Fiber Nonlinearity Mitigation in Coherent Optical Systems
Stella Civelli, Dario Cellini, Enrico Forestieri, Marco Secondini
TL;DR
This work addresses the impact of fiber Kerr nonlinearity on capacity in coherent optical systems by evaluating two complementary mitigation strategies: digital backpropagation (DBP) and constellation shaping. It surveys DBP, including low-complexity variants such as ESSFM and CB-ESSFM, and explores constellation shaping techniques like probabilistic amplitude shaping (PAS), sphere shaping, and sequence-based nonlinear shaping with sequence selection. The findings show that DBP can significantly mitigate intra-channel nonlinearity with reduced complexity, while PAS provides gains in the linear regime that degrade under carrier phase recovery (CPR); notably, sequence selection yields persistent nonlinear shaping gains even with CPR, albeit at higher computational cost.
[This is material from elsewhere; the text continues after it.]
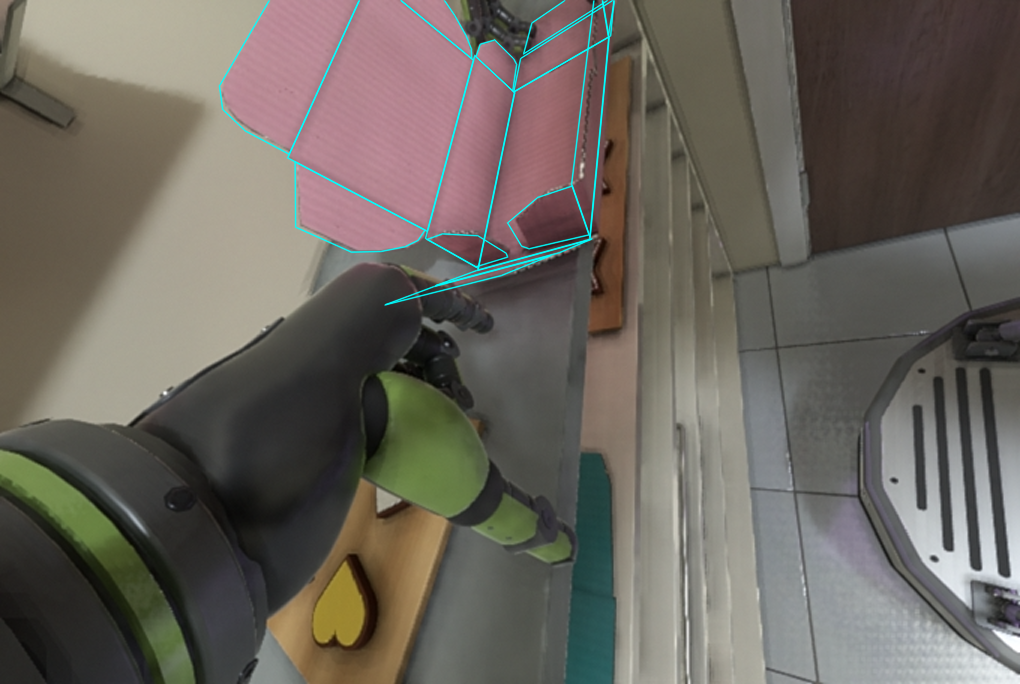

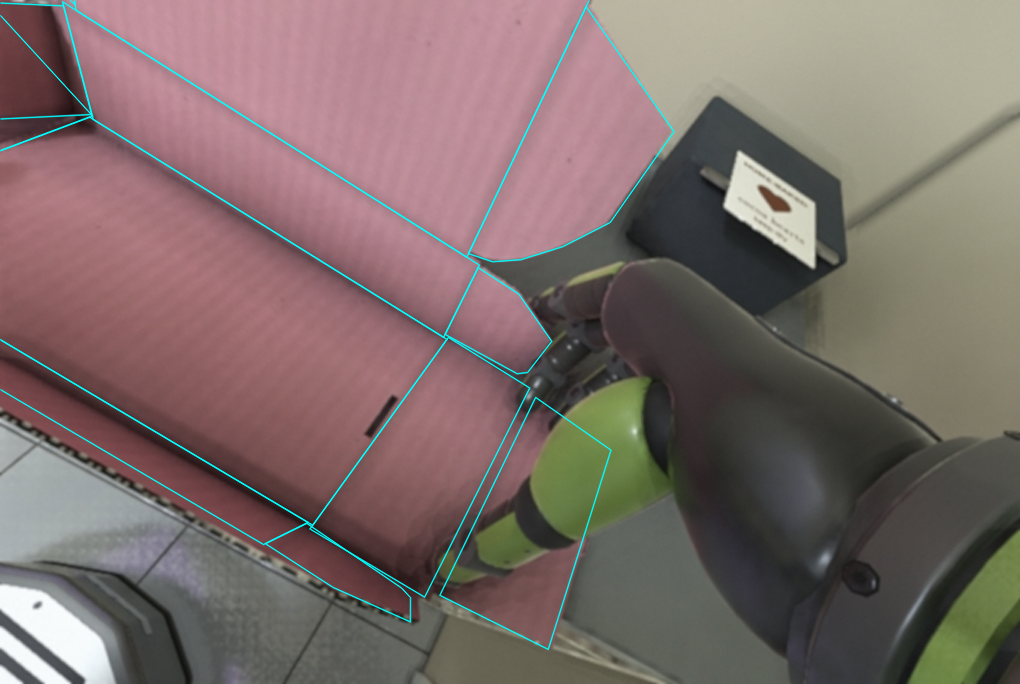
The results offer practical DSP guidelines and inform capacity-limit considerations for nonlinear fiber channels, highlighting trade-offs between performance and implementation feasibility.
Abstract
Fiber nonlinearity represents a critical challenge to the capacity enhancement of modern optical communication systems. In recent years, significant research efforts have focused on mitigating its impact through two complementary approaches. On the one hand, researchers have investigated practical digital signal processing (DSP) techniques to mitigate or compensate for nonlinear impairments, such as reversing fiber propagation effects through digital backpropagation (DBP). However, the high computational complexity of these techniques often discourages their practical implementation. On the other hand, information-theoretic studies have sought to establish the capacity limits of the nonlinear optical fiber channel, providing a framework for evaluating the ultimate performance of existing optical networks and guiding the design of next-generation systems. This work reviews recent advances and proposes future directions for nonlinearity compensation and mitigation, including constellation shaping techniques and low-complexity DBP. Furthermore, it highlights the potential of these innovations both in advancing the theoretical understanding of fiber capacity limits and in enabling practical DSP implementations.